With the civil aviation market under increasing pressure from increasing oil costs and environmental legislation, the race is on to discover practical options to traditional kerosene and these so far appear to boil down to different types of biofuel.
Not remarkably, the first trials of alternative fuel were initiated by British air travel leader, Sir Richard Branson, whose Virgin Atlantic began London to Amsterdam flights with restricted biofuel usage in 2008. This was quickly followed by Lufthansa and Air New Zealand who each used various blends of routine fuel and bio derivatives including some from made from jatropha which can grow in soil considered too poor for growing mainstream foods items.
Jatropha is a genus of around 175 succulent plants, shrubs and trees (some are deciduous, like Jatropha curcas), from the household Euphorbiaceae.

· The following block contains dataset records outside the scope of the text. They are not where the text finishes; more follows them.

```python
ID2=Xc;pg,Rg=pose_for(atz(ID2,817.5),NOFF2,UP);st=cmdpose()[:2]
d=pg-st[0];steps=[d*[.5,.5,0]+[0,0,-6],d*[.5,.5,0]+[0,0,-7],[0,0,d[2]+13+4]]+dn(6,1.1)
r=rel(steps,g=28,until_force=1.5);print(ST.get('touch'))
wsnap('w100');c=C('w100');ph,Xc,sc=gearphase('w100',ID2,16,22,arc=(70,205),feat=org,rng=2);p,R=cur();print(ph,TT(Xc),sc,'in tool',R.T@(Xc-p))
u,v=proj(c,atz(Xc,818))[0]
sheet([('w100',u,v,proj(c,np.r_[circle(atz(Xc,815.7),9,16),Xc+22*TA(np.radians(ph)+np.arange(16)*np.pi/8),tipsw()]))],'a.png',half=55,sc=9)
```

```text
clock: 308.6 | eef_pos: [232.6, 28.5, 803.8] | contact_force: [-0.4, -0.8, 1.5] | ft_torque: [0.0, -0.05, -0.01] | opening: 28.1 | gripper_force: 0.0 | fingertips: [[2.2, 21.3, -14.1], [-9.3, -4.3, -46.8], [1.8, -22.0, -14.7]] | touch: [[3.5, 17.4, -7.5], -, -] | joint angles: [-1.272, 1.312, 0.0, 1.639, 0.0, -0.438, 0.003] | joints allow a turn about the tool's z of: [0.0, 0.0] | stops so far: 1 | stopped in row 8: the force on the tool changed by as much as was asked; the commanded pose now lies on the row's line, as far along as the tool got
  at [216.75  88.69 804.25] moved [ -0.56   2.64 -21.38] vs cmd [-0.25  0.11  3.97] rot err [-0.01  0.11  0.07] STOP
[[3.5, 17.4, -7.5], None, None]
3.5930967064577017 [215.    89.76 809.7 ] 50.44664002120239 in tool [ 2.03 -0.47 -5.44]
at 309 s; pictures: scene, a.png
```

In 2007 Goldman Sachs pointed out Jatropha curcas as one of the very best candidates for future biodiesel production. It is resistant to and bugs, and produces seeds consisting of 27-40% oil.
Recently, US aerospace giant Boeing, Brazilian aeronautical significant Embraer and the Sao Paulo state Research Support Foundation moved to perform research and development into using biofuels to power jet airliners. It was reported that Brazilian airlines Azul, Gol, TAM and Trip would act as tactical specialists for the project.
The most current airline to begin experimenting with brand-new fuels is the Alaska Air Group which has actually performed internal US flights using a blend of 80 % petroleum based fuel and 20% biofuel made from cooking oil. This mixture, it is declared, can cut hazardous emissions by 10%.
One really motivating advancement has actually been the move far from biofuels which complete head on with food consumers thereby avoiding a price spiral. Not so long earlier, a rise in use of biofuels in cars triggered a spike in maize prices as US farmers diverted excessive corn to fuel processing.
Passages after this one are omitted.